As a session (and its Id) is basically considered of value only for the issueing application, you may rather look for setting an additional cookie. Have a look at Tomcats SingleSignOnValve, providing the extra-Cookie JSESSIONIDSSO (note the ...SSO) for the server path "/" instead of "/applicationName" (as JSESSIONID cookies are usually set).
With such a Valve you may implement any interprocess communication you need in order to synchronize any state between different servers, virtual hosts or webapps on any number of tomcats/webservers/whatever.

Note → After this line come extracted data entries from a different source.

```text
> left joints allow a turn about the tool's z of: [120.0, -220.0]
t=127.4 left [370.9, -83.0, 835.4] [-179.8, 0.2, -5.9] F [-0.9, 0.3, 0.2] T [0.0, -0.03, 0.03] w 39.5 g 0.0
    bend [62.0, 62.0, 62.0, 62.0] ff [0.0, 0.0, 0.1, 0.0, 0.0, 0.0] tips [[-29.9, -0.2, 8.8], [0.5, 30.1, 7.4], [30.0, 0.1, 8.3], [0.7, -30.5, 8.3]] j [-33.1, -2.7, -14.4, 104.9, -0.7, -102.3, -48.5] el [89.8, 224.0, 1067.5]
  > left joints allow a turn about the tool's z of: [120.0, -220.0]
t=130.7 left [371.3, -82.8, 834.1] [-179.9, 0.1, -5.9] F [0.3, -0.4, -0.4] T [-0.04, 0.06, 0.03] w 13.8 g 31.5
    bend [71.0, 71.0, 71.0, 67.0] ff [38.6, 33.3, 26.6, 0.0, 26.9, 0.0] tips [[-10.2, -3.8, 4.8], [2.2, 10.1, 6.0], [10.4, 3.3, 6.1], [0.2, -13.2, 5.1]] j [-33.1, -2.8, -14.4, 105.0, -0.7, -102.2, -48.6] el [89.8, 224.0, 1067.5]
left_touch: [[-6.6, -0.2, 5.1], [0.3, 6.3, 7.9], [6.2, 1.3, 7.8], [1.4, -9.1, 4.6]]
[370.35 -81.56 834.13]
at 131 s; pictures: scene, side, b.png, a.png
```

Another reason why you cannot use tomcats session cookie for your own purposes is, that multiple webapps on the same host have different session ids. E.g. there are different cookies for "/webapp1" and "/webapp2". If you provide "/webapp1"'s cookie to "/webapp2", this wouldn't find the session you referenced, invalidate your session+cookie and set its own new one. You'd have to rewrite all of tomcats session handling to accept external session id values (bad idea securitywise) or to share a certain state among applications.
Session handling should be considered the containers (tomcats) business. Whatever else you need you should add without interfering with what the container believes is necessary to do.
I've run into this at $DAYJOB. In my case I wanted to implement SSL signon then redirect to a non SSL page. The core problem in tomcat is the method (from memory) SessionManager.configureSessionCookie which hard codes all the variables you would like to get access to.
I came up with a few ideas, including a particularly egregious hack using mod_headers in apache to rewrite the cookie based on regex substitution.
The definative way to solve this would be to submit a patch to the tomcat developers that adds configurable parameters to the SessionManager class.
The valve techniques do not seem to be 100% perfect. If you dare to modify Tomcat itself:
catalina.jar contains the following class: org.apache.catalina.connector.Request
The Request has a method:
configureSessionCookie(Cookie cookie)
For our environment it was best to just hardcode it, but you could do more fancy logic:
cookie.setDomain(".xyz.com");
Seems to work perfectly. Would be nice if this was configurable in tomcat.